Em uma época em que muitas marcas de moda enfrentam uma economia mundial volátil e uma concorrência intensa, Maximilian Böck, CEO (diretor executivo, na sigla em inglês) da marca de moda alemã Marc O'Polo, mantém seu objetivo: transformar a empresa em uma presença verdadeiramente global.

Böck, cuja família levou a marca fundada em Estocolmo em 1967 à sua notoriedade atual, iniciou sistematicamente um processo de transformação desde que assumiu a empresa. Sob sua liderança, a marca almeja um faturamento anual de um bilhão de euros. Como CEO, ele impulsiona a expansão internacional, a modernização da identidade da marca e a consolidação da sustentabilidade na estrutura corporativa da Marc O'Polo.

Uma herança de família

O vínculo de Maximilian Böck com a Marc O'Polo está profundamente enraizado na história de sua família. É uma história intimamente ligada à expansão da marca no mercado alemão. Em uma feira de moda masculina em Colônia, em 1968, seu pai, Werner Böck, conheceu os fundadores suecos da Marc O'Polo.

Werner Böck, filho de uma família de comerciantes de moda de Rosenheim, fundou então, com pouco mais de 20 anos, a Marc O'Polo Deutschland Vertriebs GmbH e, muitos anos depois, tornou-se acionista majoritário. Seu filho Maximilian cresceu nesse ambiente empresarial e, quando criança, via seu pai voar para Estocolmo uma vez por semana para colaborar no desenvolvimento de produtos e participar cada vez mais da marca. Em 1997, Böck pai finalmente transferiu a sede da empresa de Estocolmo para Stephanskirchen, na Alemanha.

No entanto, seu pai sempre deixou em aberto se ele trabalharia na empresa, conta Böck em um artigo sobre a mudança de gerações na Manager Magazin. Böck concluiu um mestrado em Administração de Empresas. Naquela época, não estava decidido que ele trabalharia na empresa da família ou na moda. Ele também se interessava por carreiras como controller ou consultor de gestão. Por isso, no início de sua carreira, acumulou experiências internacionais em diversas estadias no exterior, inclusive na empresa de auditoria KPMG em Nova York.
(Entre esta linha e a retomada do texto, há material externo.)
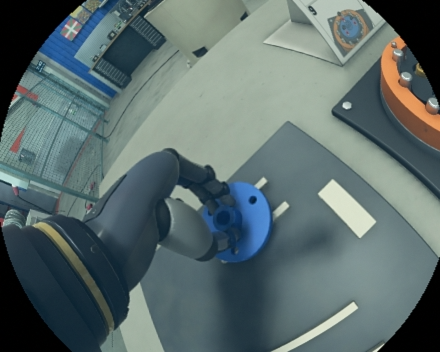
Esse período proporcionou-lhe uma visão mais ampla das práticas de negócios globais antes de se aprofundar nos aspectos operacionais do varejo de moda. Através de várias posições no setor de compras da rede de lojas de departamento de Düsseldorf, a Peek & Cloppenburg KG, ele aprofundou sua compreensão do varejo. Essas experiências lhe deram uma combinação de conhecimento financeiro, perspectiva internacional e experiência prática no varejo, que mais tarde se provaria valiosa.

Ascensão à diretoria: de copiloto a CEO

“Eu já estava no Conselho Fiscal da Marc O'Polo durante meu tempo na Peek & Cloppenburg”, lembrou Böck em uma entrevista à Manager Magazin. “Portanto, eu estava familiarizado com os temas mais importantes, com os membros da diretoria antes de mim e com a história da empresa.”
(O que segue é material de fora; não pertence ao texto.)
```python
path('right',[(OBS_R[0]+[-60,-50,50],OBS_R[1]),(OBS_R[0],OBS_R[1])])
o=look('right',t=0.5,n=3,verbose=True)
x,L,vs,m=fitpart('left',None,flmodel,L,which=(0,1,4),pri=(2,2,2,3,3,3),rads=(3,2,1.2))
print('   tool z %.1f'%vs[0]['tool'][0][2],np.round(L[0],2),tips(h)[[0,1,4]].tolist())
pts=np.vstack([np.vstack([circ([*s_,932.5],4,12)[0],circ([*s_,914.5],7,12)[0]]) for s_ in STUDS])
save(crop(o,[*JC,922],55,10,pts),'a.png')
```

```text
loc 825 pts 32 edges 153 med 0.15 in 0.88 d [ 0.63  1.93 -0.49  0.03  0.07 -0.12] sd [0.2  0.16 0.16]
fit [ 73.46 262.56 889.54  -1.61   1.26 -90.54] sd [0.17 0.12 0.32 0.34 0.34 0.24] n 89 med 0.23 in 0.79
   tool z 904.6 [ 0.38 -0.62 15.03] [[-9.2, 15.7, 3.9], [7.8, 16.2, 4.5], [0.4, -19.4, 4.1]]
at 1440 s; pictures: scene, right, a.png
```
Ele começou a trabalhar na área operacional da Marc O'Polo em 2017, e sua primeira função na empresa foi a de comprador para as lojas próprias da marca. Mais tarde, assumiu a responsabilidade por todo o varejo, a rede de lojas e o e-commerce da empresa familiar.

Em junho de 2020, ele se tornou Chief Retail Officer (diretor de varejo, em inglês) e codiretor executivo, trabalhando ao lado do então CEO Dieter Holzer. Essa fase de preparação permitiu que Böck se integrasse totalmente à direção estratégica da marca e às operações do dia a dia.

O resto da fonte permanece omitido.